I sat there getting oriented for a second; it was the first time I’d done more than a jaunt…this was…shrike; but then Ally beside me gave a little sob for her old pal, Rudy Pairis, who was baking like a Maine lobster, smoke coming out from under the black cloth that covered my, his, face; and I heard the vestigial scream of what had been Henry Lake Spanning and thousands of other monsters, all of them burning, out there on the far horizon of my new landscape; and I put my arm around her, and drew her close, and put my face into her shoulder and hugged her to me; and I heard the scream go on and on for the longest time, I think it was a long time, and finally it was just wind…and then gone…and I came up from Ally’s shoulder, and I could barely speak.

“Shhh, honey, it’s okay,” I murmured. “He’s gone where he can make right for his mistakes. No pain. Quiet, a real quiet place; and all alone forever. And cool there. And dark.”

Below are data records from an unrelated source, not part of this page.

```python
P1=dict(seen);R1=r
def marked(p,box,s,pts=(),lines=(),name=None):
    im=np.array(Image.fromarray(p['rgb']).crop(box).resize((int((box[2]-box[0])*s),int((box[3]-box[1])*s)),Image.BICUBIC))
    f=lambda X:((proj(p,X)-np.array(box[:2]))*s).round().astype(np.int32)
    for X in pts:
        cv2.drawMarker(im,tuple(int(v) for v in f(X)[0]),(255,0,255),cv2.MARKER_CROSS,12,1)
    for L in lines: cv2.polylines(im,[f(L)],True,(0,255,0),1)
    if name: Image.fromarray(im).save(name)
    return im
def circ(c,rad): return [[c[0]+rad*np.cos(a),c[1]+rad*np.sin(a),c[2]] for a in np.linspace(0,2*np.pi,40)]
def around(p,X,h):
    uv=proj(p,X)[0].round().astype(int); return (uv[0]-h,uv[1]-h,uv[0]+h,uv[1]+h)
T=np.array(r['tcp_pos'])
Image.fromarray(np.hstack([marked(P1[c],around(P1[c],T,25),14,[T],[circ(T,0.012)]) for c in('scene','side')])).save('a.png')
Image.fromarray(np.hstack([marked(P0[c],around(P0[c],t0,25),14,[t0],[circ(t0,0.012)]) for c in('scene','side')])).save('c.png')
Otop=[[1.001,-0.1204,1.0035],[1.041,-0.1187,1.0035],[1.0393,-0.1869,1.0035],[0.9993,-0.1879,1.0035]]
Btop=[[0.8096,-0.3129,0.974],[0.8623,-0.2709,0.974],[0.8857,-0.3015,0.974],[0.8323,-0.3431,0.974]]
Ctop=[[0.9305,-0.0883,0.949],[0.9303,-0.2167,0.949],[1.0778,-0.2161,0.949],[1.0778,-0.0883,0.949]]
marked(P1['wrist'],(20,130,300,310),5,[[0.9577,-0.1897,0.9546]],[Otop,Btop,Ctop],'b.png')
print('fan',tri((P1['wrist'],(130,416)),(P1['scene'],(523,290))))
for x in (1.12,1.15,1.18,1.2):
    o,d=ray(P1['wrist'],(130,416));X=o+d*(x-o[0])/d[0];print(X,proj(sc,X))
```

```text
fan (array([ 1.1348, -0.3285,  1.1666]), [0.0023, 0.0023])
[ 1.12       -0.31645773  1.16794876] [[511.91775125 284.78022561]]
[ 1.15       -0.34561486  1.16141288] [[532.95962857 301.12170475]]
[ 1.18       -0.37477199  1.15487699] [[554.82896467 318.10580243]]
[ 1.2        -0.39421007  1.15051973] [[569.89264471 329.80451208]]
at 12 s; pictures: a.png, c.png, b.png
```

I was ready to stop failing at everything, and blaming everything. Having fessed up to love, having decided it was time to grow up and be an adult—not just a very quick study who learned fast, extremely fast, a lot faster than anybody could imagine an orphan like me could learn, than anybody could imagine—I hugged her with the intention that Henry Lake Spanning would love Allison Roche more powerfully, more responsibly, than anyone had ever loved anyone in the history of the world. I was ready to stop failing at everything.

And it would be just a whole lot easier as a white boy with great big blue eyes.

Because—get on this now—all my wasted years didn’t have as much to do with blackness or racism or being overqualified or being unlucky or being high-verbal or even the curse of my “gift” of jaunting, as they did with one single truth I learned waiting in there, inside my own landscape, waiting for Spanning to come and gloat:

I have always been one of those miserable guys who couldn’t get out of his own way.

Which meant I could, at last, stop feeling sorry for that poor nigger, Rudy Pairis. Except, maybe, in a moment of human weakness.